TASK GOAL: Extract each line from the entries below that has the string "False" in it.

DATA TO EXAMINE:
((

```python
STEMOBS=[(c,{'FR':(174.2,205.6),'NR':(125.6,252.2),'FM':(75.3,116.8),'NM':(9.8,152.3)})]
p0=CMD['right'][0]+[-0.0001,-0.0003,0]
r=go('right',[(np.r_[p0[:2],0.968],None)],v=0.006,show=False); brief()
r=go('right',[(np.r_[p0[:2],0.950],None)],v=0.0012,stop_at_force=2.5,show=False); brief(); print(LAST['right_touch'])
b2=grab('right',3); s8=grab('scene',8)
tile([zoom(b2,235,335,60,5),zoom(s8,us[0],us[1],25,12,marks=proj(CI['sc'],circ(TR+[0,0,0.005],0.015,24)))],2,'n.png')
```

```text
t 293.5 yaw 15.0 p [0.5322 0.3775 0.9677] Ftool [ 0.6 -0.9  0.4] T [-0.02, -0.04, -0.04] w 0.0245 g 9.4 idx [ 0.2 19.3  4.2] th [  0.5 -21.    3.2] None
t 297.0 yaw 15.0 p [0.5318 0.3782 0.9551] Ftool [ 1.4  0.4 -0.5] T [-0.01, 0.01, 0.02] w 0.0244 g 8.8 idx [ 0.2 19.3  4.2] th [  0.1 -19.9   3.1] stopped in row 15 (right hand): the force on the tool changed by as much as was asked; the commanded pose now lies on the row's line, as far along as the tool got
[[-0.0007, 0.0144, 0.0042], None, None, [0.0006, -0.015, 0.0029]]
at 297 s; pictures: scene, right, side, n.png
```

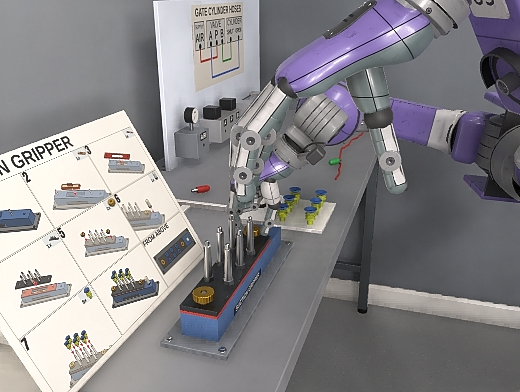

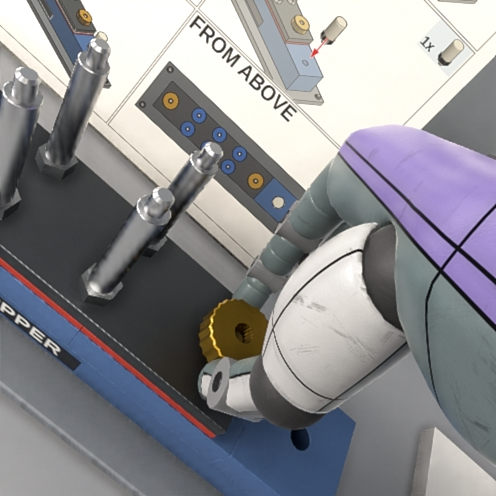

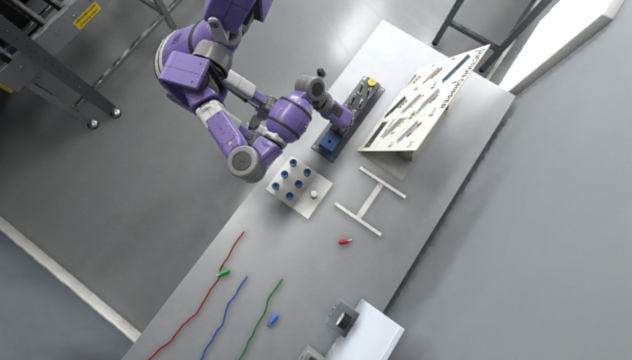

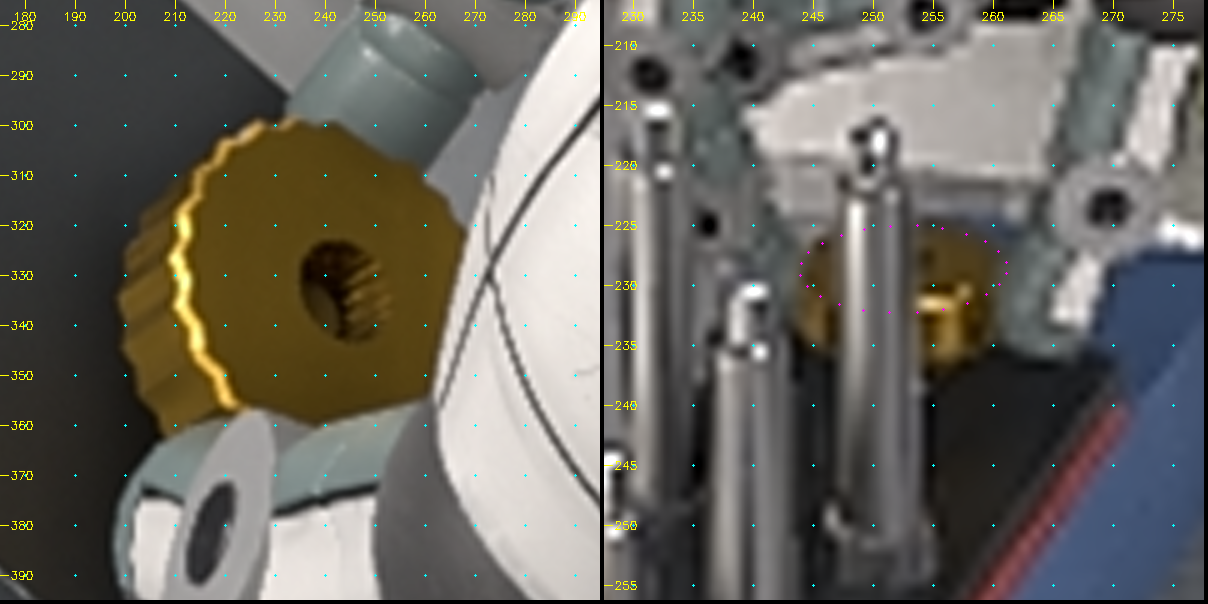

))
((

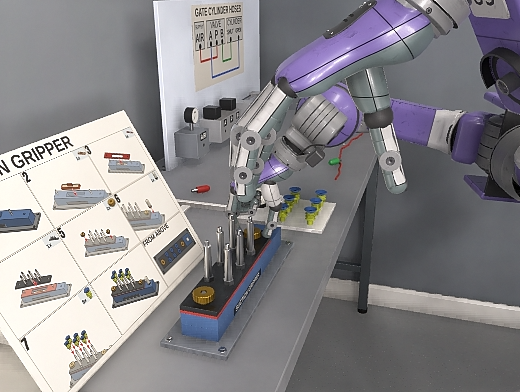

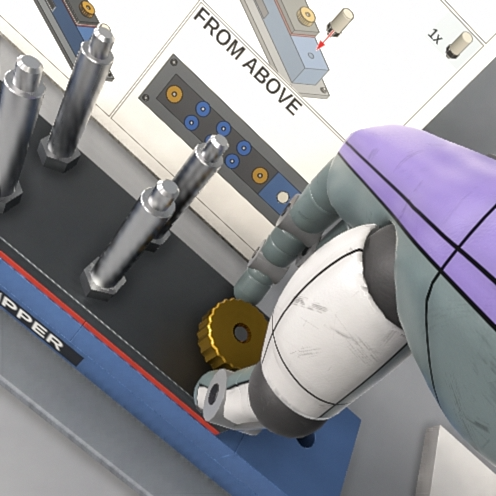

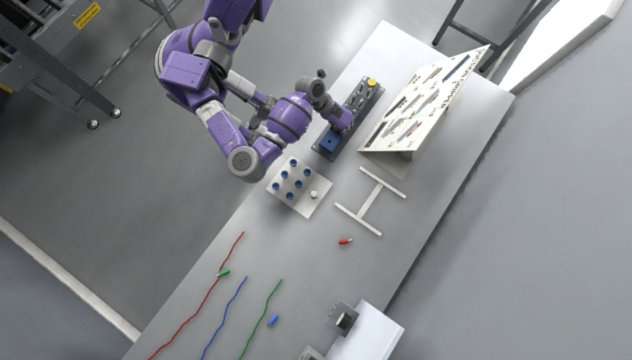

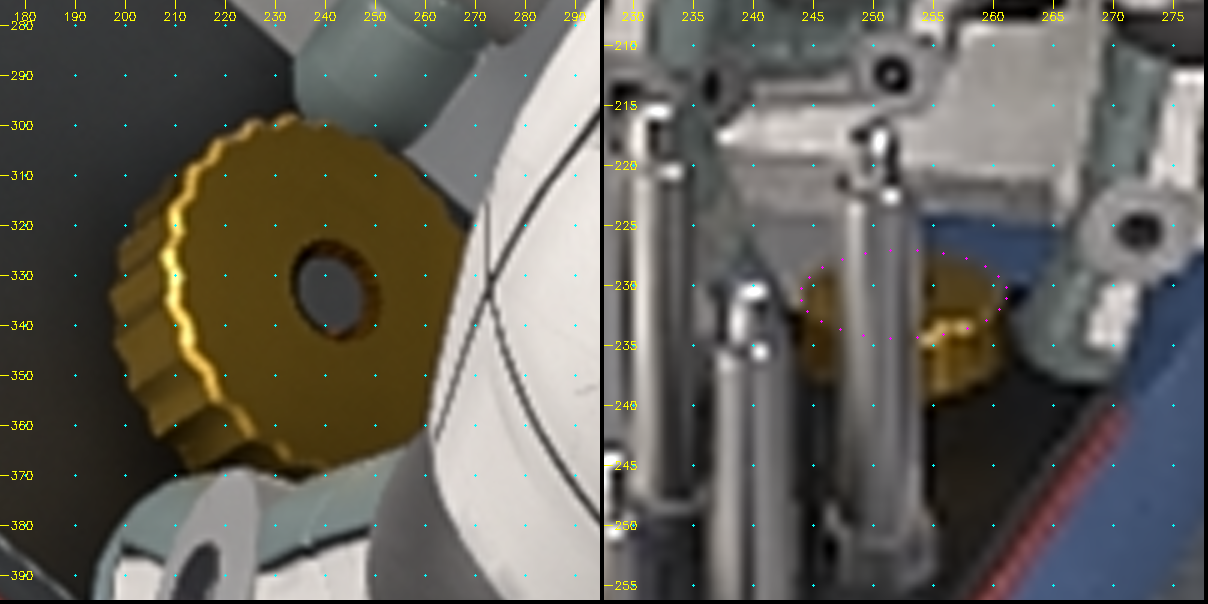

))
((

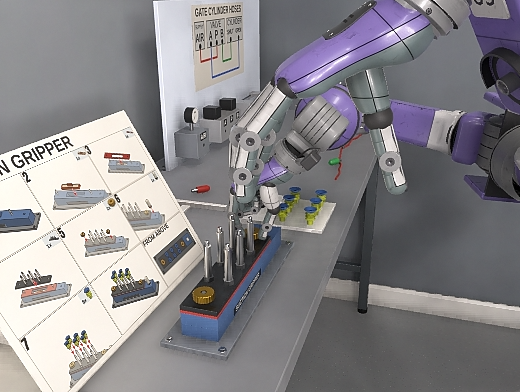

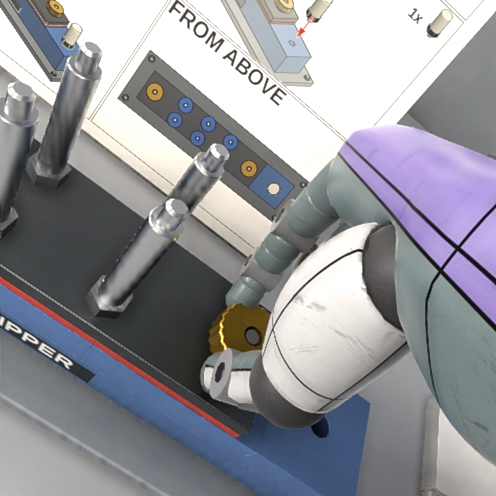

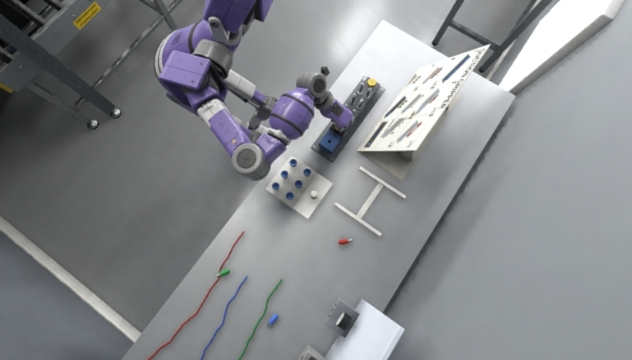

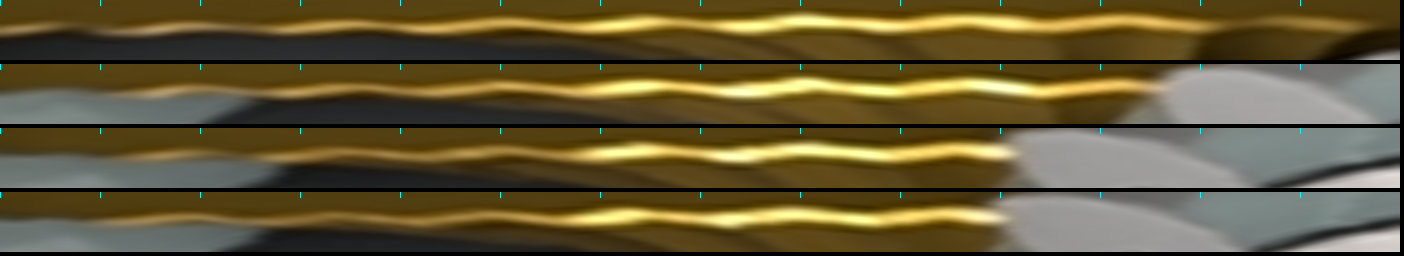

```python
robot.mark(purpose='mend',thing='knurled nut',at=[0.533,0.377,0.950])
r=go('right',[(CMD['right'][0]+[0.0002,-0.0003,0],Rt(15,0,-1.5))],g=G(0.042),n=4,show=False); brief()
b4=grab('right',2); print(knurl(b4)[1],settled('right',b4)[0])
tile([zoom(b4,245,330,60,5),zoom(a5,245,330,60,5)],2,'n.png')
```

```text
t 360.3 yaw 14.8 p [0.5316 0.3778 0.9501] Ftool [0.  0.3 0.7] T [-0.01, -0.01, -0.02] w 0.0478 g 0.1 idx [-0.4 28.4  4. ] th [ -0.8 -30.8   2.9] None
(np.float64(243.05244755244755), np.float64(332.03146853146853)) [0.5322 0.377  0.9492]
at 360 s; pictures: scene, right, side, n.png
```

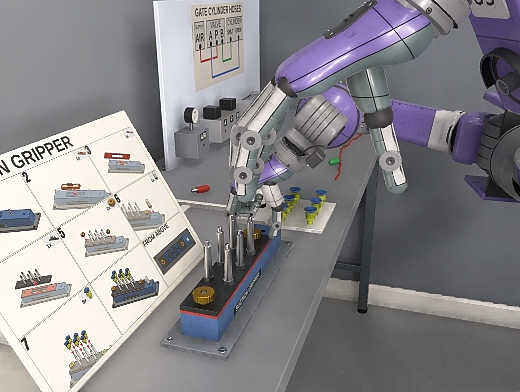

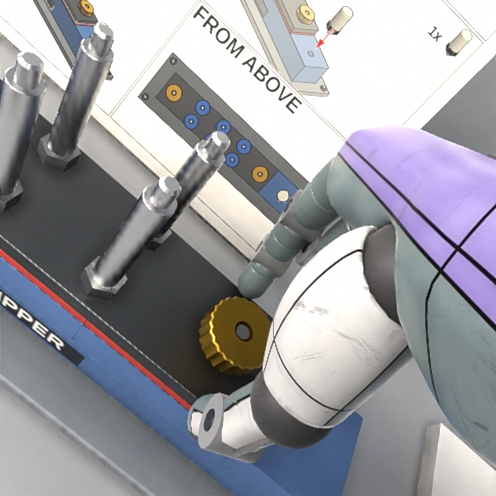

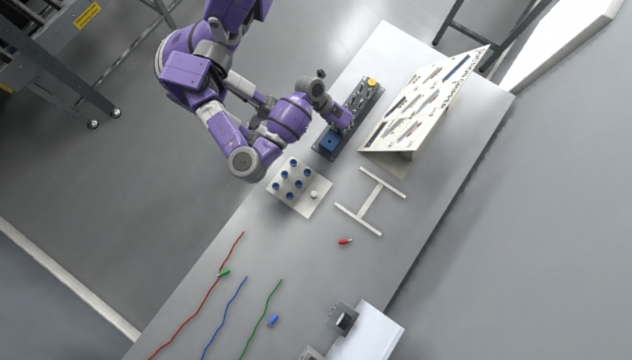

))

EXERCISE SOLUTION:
r=go('right',[(np.r_[p0[:2],0.968],None)],v=0.006,show=False); brief()
r=go('right',[(np.r_[p0[:2],0.950],None)],v=0.0012,stop_at_force=2.5,show=False); brief(); print(LAST['right_touch'])
r=go('right',[(CMD['right'][0]+[0.0002,-0.0003,0],Rt(15,0,-1.5))],g=G(0.042),n=4,show=False); brief()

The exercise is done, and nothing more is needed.